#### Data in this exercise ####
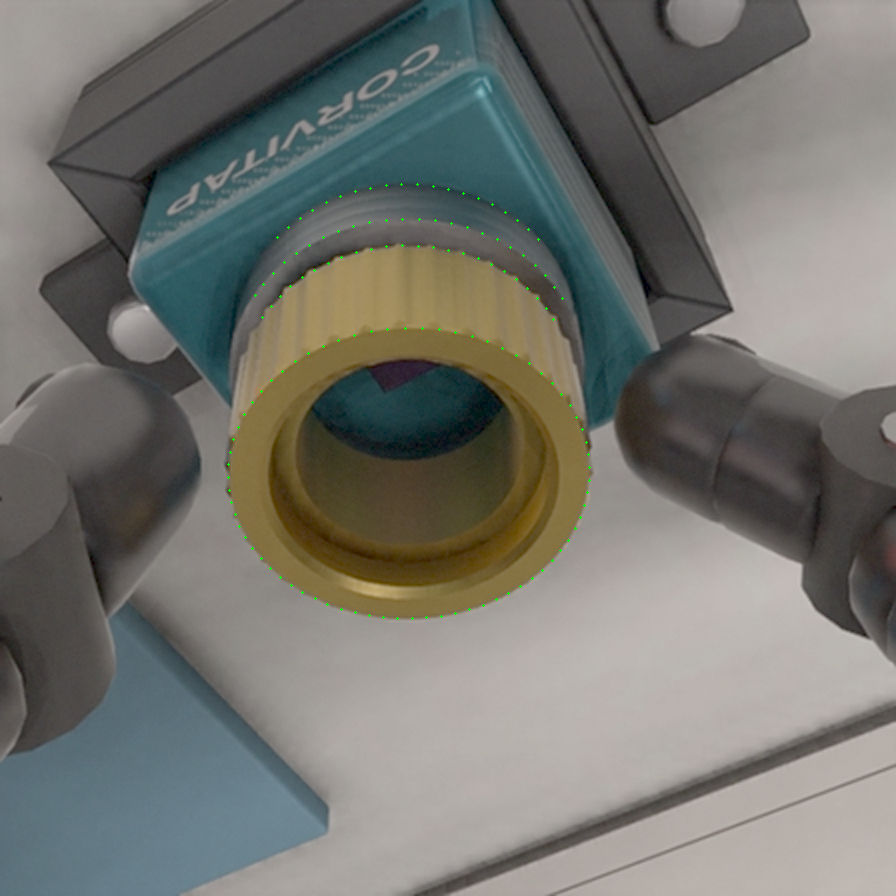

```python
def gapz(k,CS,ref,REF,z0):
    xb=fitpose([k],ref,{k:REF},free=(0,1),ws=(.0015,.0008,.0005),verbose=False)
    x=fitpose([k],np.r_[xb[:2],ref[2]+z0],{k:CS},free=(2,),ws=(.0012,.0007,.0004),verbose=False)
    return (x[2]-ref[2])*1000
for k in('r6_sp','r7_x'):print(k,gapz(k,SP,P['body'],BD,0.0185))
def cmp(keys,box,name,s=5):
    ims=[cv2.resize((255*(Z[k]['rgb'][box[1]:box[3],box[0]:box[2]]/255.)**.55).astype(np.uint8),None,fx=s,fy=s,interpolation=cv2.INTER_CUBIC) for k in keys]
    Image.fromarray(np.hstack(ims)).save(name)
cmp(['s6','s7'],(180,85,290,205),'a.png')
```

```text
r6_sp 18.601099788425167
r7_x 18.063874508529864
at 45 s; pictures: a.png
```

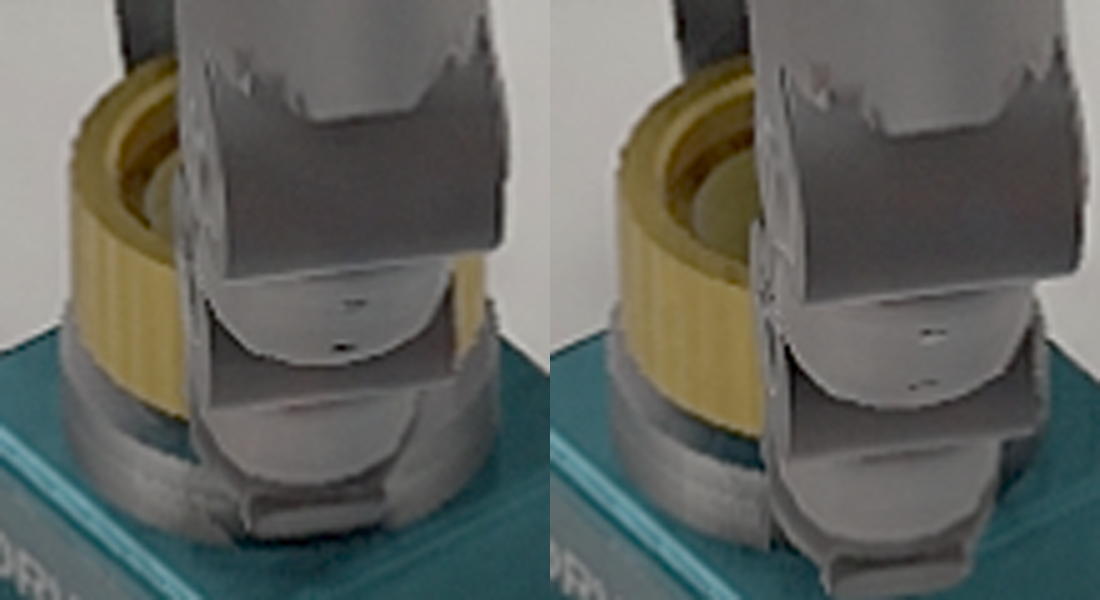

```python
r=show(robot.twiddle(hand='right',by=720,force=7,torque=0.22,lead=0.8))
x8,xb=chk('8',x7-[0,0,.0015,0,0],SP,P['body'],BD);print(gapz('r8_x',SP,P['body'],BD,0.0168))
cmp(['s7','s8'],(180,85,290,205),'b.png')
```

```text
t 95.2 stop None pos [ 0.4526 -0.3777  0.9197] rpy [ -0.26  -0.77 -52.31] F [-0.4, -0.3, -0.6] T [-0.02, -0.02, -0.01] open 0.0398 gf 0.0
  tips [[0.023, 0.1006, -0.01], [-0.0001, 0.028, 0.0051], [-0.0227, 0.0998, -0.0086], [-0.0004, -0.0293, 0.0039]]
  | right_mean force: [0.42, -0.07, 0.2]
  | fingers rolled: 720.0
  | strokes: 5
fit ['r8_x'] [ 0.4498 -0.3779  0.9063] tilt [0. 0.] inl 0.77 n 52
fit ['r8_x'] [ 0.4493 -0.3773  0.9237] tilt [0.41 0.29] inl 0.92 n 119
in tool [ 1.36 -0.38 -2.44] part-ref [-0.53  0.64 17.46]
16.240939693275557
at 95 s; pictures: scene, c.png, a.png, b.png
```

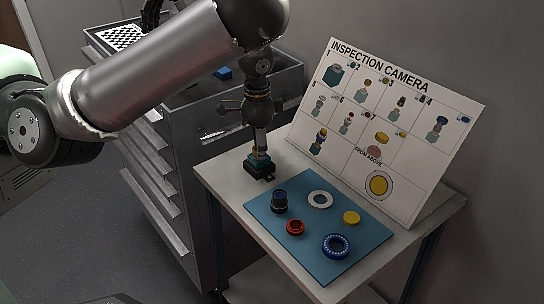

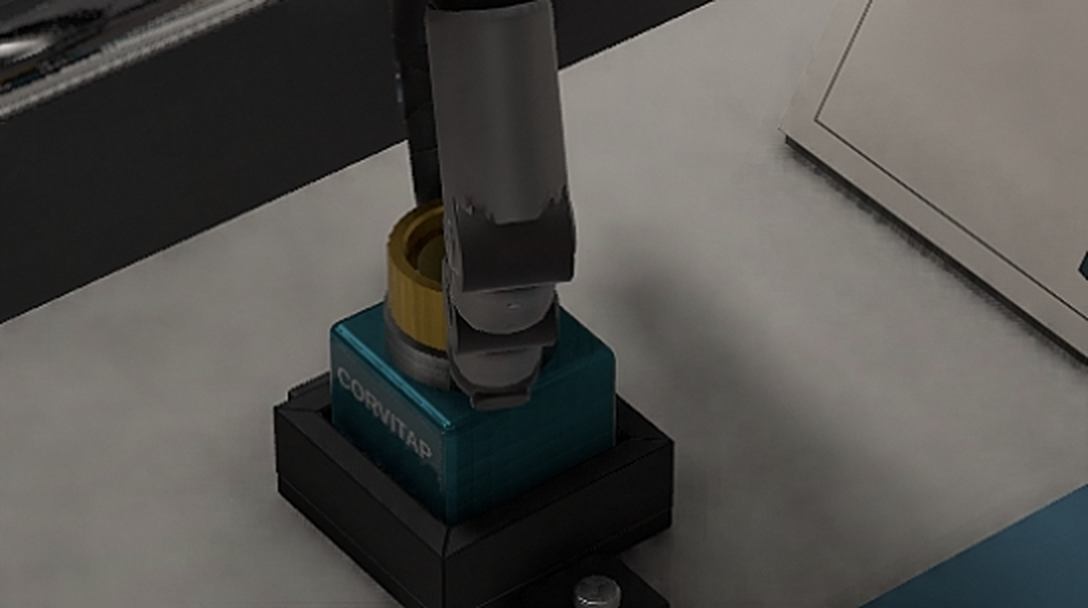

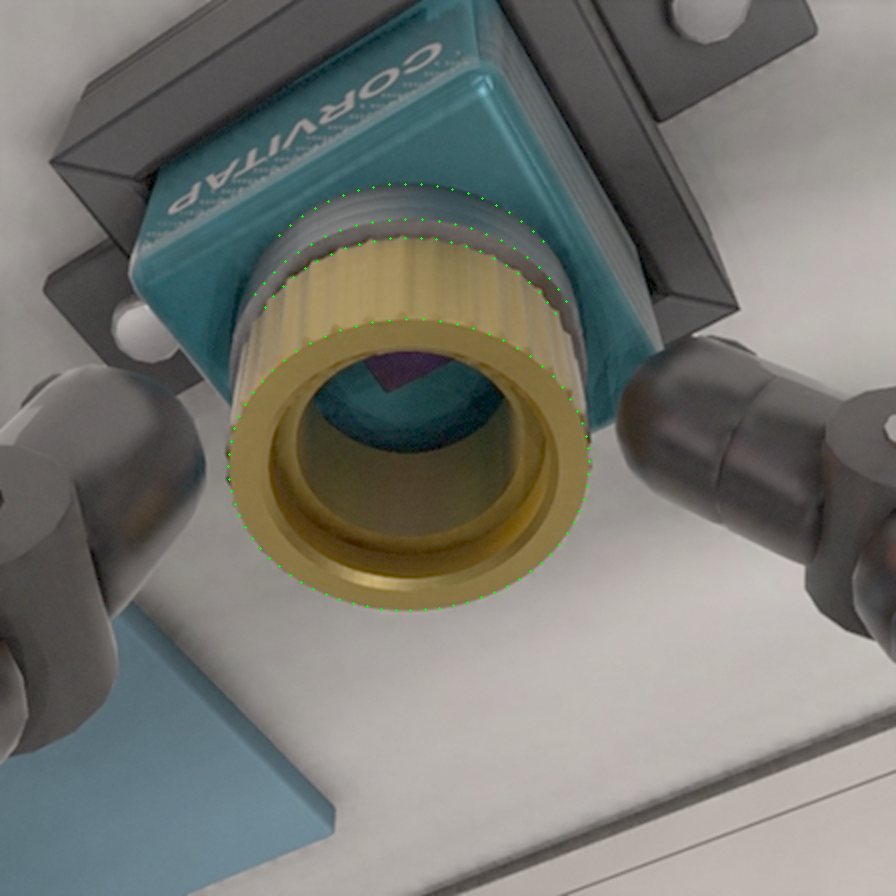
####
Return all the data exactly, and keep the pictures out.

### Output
```python
def gapz(k,CS,ref,REF,z0):
    xb=fitpose([k],ref,{k:REF},free=(0,1),ws=(.0015,.0008,.0005),verbose=False)
    x=fitpose([k],np.r_[xb[:2],ref[2]+z0],{k:CS},free=(2,),ws=(.0012,.0007,.0004),verbose=False)
    return (x[2]-ref[2])*1000
for k in('r6_sp','r7_x'):print(k,gapz(k,SP,P['body'],BD,0.0185))
def cmp(keys,box,name,s=5):
    ims=[cv2.resize((255*(Z[k]['rgb'][box[1]:box[3],box[0]:box[2]]/255.)**.55).astype(np.uint8),None,fx=s,fy=s,interpolation=cv2.INTER_CUBIC) for k in keys]
    Image.fromarray(np.hstack(ims)).save(name)
cmp(['s6','s7'],(180,85,290,205),'a.png')
```

```text
r6_sp 18.601099788425167
r7_x 18.063874508529864
at 45 s; pictures: a.png
```


```python
r=show(robot.twiddle(hand='right',by=720,force=7,torque=0.22,lead=0.8))
x8,xb=chk('8',x7-[0,0,.0015,0,0],SP,P['body'],BD);print(gapz('r8_x',SP,P['body'],BD,0.0168))
cmp(['s7','s8'],(180,85,290,205),'b.png')
```

```text
t 95.2 stop None pos [ 0.4526 -0.3777  0.9197] rpy [ -0.26  -0.77 -52.31] F [-0.4, -0.3, -0.6] T [-0.02, -0.02, -0.01] open 0.0398 gf 0.0
  tips [[0.023, 0.1006, -0.01], [-0.0001, 0.028, 0.0051], [-0.0227, 0.0998, -0.0086], [-0.0004, -0.0293, 0.0039]]
  | right_mean force: [0.42, -0.07, 0.2]
  | fingers rolled: 720.0
  | strokes: 5
fit ['r8_x'] [ 0.4498 -0.3779  0.9063] tilt [0. 0.] inl 0.77 n 52
fit ['r8_x'] [ 0.4493 -0.3773  0.9237] tilt [0.41 0.29] inl 0.92 n 119
in tool [ 1.36 -0.38 -2.44] part-ref [-0.53  0.64 17.46]
16.240939693275557
at 95 s; pictures: scene, c.png, a.png, b.png
```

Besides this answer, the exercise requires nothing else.